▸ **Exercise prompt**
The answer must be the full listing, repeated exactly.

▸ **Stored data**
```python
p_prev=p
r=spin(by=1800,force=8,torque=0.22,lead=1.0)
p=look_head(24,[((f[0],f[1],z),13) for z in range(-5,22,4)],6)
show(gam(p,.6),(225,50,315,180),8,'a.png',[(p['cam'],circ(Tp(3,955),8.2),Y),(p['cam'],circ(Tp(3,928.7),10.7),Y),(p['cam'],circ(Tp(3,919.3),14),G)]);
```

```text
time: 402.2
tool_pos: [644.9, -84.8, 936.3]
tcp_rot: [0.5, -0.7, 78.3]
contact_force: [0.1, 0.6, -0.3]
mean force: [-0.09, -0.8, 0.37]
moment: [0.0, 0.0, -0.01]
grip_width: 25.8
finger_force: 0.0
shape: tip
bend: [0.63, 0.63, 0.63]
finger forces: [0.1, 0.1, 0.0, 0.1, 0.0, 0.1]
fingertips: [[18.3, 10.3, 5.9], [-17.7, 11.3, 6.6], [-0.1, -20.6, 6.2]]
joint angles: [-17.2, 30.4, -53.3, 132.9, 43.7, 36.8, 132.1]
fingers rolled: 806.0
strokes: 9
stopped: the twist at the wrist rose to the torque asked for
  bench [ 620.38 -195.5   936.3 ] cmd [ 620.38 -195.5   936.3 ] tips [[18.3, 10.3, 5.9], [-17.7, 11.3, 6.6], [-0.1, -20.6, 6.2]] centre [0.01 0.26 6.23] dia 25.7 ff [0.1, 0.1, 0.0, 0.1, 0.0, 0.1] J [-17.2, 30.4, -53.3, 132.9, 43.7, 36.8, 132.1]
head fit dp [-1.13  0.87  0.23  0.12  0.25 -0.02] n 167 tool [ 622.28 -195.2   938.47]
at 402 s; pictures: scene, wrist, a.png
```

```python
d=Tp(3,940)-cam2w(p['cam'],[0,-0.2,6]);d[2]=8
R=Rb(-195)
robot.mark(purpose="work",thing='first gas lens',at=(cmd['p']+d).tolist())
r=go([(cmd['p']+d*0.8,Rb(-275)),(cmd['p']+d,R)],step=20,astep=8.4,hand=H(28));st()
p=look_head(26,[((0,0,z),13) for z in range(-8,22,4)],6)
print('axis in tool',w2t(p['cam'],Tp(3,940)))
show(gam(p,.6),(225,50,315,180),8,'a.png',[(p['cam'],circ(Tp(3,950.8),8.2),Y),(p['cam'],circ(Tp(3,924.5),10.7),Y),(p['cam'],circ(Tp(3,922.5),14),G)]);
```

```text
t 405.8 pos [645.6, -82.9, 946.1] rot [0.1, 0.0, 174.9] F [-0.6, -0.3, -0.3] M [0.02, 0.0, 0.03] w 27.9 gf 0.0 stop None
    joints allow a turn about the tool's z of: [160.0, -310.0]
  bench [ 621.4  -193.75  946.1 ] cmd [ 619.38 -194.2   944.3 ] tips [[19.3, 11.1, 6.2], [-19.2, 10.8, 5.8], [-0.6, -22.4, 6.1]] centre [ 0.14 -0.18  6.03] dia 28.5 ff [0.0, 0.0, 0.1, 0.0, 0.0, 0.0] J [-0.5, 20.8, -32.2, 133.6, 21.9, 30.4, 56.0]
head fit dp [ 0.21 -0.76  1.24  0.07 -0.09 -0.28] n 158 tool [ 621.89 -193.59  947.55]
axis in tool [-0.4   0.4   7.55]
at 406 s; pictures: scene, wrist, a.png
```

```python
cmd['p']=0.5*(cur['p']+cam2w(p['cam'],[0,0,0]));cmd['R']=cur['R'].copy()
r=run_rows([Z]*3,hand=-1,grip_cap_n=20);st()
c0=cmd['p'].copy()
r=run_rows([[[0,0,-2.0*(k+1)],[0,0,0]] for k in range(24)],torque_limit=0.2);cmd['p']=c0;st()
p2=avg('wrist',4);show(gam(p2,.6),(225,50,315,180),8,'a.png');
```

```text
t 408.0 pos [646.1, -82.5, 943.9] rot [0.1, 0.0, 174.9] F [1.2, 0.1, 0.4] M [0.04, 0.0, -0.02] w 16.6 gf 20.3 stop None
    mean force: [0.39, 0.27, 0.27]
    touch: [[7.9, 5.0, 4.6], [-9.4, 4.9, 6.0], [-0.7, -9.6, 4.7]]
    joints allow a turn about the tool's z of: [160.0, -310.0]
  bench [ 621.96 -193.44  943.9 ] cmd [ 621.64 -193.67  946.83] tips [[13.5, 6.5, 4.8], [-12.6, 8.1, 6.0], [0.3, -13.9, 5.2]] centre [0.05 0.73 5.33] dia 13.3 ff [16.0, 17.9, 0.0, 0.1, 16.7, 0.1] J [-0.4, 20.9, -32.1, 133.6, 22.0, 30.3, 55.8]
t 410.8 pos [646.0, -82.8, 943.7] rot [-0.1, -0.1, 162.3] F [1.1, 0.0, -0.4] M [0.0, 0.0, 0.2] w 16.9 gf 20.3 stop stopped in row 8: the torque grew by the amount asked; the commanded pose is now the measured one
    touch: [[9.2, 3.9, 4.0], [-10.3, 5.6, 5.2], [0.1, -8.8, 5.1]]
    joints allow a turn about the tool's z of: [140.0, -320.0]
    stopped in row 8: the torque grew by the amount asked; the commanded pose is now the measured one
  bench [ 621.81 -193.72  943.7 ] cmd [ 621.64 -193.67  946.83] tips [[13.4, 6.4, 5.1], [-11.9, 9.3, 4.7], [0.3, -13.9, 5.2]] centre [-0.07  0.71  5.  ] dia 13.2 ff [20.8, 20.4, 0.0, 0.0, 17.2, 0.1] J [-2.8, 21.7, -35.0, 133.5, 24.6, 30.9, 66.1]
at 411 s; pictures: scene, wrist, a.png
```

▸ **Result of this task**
```python
p_prev=p
r=spin(by=1800,force=8,torque=0.22,lead=1.0)
p=look_head(24,[((f[0],f[1],z),13) for z in range(-5,22,4)],6)
show(gam(p,.6),(225,50,315,180),8,'a.png',[(p['cam'],circ(Tp(3,955),8.2),Y),(p['cam'],circ(Tp(3,928.7),10.7),Y),(p['cam'],circ(Tp(3,919.3),14),G)]);
```

```text
time: 402.2
tool_pos: [644.9, -84.8, 936.3]
tcp_rot: [0.5, -0.7, 78.3]
contact_force: [0.1, 0.6, -0.3]
mean force: [-0.09, -0.8, 0.37]
moment: [0.0, 0.0, -0.01]
grip_width: 25.8
finger_force: 0.0
shape: tip
bend: [0.63, 0.63, 0.63]
finger forces: [0.1, 0.1, 0.0, 0.1, 0.0, 0.1]
fingertips: [[18.3, 10.3, 5.9], [-17.7, 11.3, 6.6], [-0.1, -20.6, 6.2]]
joint angles: [-17.2, 30.4, -53.3, 132.9, 43.7, 36.8, 132.1]
fingers rolled: 806.0
strokes: 9
stopped: the twist at the wrist rose to the torque asked for
  bench [ 620.38 -195.5   936.3 ] cmd [ 620.38 -195.5   936.3 ] tips [[18.3, 10.3, 5.9], [-17.7, 11.3, 6.6], [-0.1, -20.6, 6.2]] centre [0.01 0.26 6.23] dia 25.7 ff [0.1, 0.1, 0.0, 0.1, 0.0, 0.1] J [-17.2, 30.4, -53.3, 132.9, 43.7, 36.8, 132.1]
head fit dp [-1.13  0.87  0.23  0.12  0.25 -0.02] n 167 tool [ 622.28 -195.2   938.47]
at 402 s; pictures: scene, wrist, a.png
```

```python
d=Tp(3,940)-cam2w(p['cam'],[0,-0.2,6]);d[2]=8
R=Rb(-195)
robot.mark(purpose="work",thing='first gas lens',at=(cmd['p']+d).tolist())
r=go([(cmd['p']+d*0.8,Rb(-275)),(cmd['p']+d,R)],step=20,astep=8.4,hand=H(28));st()
p=look_head(26,[((0,0,z),13) for z in range(-8,22,4)],6)
print('axis in tool',w2t(p['cam'],Tp(3,940)))
show(gam(p,.6),(225,50,315,180),8,'a.png',[(p['cam'],circ(Tp(3,950.8),8.2),Y),(p['cam'],circ(Tp(3,924.5),10.7),Y),(p['cam'],circ(Tp(3,922.5),14),G)]);
```

```text
t 405.8 pos [645.6, -82.9, 946.1] rot [0.1, 0.0, 174.9] F [-0.6, -0.3, -0.3] M [0.02, 0.0, 0.03] w 27.9 gf 0.0 stop None
    joints allow a turn about the tool's z of: [160.0, -310.0]
  bench [ 621.4  -193.75  946.1 ] cmd [ 619.38 -194.2   944.3 ] tips [[19.3, 11.1, 6.2], [-19.2, 10.8, 5.8], [-0.6, -22.4, 6.1]] centre [ 0.14 -0.18  6.03] dia 28.5 ff [0.0, 0.0, 0.1, 0.0, 0.0, 0.0] J [-0.5, 20.8, -32.2, 133.6, 21.9, 30.4, 56.0]
head fit dp [ 0.21 -0.76  1.24  0.07 -0.09 -0.28] n 158 tool [ 621.89 -193.59  947.55]
axis in tool [-0.4   0.4   7.55]
at 406 s; pictures: scene, wrist, a.png
```

```python
cmd['p']=0.5*(cur['p']+cam2w(p['cam'],[0,0,0]));cmd['R']=cur['R'].copy()
r=run_rows([Z]*3,hand=-1,grip_cap_n=20);st()
c0=cmd['p'].copy()
r=run_rows([[[0,0,-2.0*(k+1)],[0,0,0]] for k in range(24)],torque_limit=0.2);cmd['p']=c0;st()
p2=avg('wrist',4);show(gam(p2,.6),(225,50,315,180),8,'a.png');
```

```text
t 408.0 pos [646.1, -82.5, 943.9] rot [0.1, 0.0, 174.9] F [1.2, 0.1, 0.4] M [0.04, 0.0, -0.02] w 16.6 gf 20.3 stop None
    mean force: [0.39, 0.27, 0.27]
    touch: [[7.9, 5.0, 4.6], [-9.4, 4.9, 6.0], [-0.7, -9.6, 4.7]]
    joints allow a turn about the tool's z of: [160.0, -310.0]
  bench [ 621.96 -193.44  943.9 ] cmd [ 621.64 -193.67  946.83] tips [[13.5, 6.5, 4.8], [-12.6, 8.1, 6.0], [0.3, -13.9, 5.2]] centre [0.05 0.73 5.33] dia 13.3 ff [16.0, 17.9, 0.0, 0.1, 16.7, 0.1] J [-0.4, 20.9, -32.1, 133.6, 22.0, 30.3, 55.8]
t 410.8 pos [646.0, -82.8, 943.7] rot [-0.1, -0.1, 162.3] F [1.1, 0.0, -0.4] M [0.0, 0.0, 0.2] w 16.9 gf 20.3 stop stopped in row 8: the torque grew by the amount asked; the commanded pose is now the measured one
    touch: [[9.2, 3.9, 4.0], [-10.3, 5.6, 5.2], [0.1, -8.8, 5.1]]
    joints allow a turn about the tool's z of: [140.0, -320.0]
    stopped in row 8: the torque grew by the amount asked; the commanded pose is now the measured one
  bench [ 621.81 -193.72  943.7 ] cmd [ 621.64 -193.67  946.83] tips [[13.4, 6.4, 5.1], [-11.9, 9.3, 4.7], [0.3, -13.9, 5.2]] centre [-0.07  0.71  5.  ] dia 13.2 ff [20.8, 20.4, 0.0, 0.0, 17.2, 0.1] J [-2.8, 21.7, -35.0, 133.5, 24.6, 30.9, 66.1]
at 411 s; pictures: scene, wrist, a.png
```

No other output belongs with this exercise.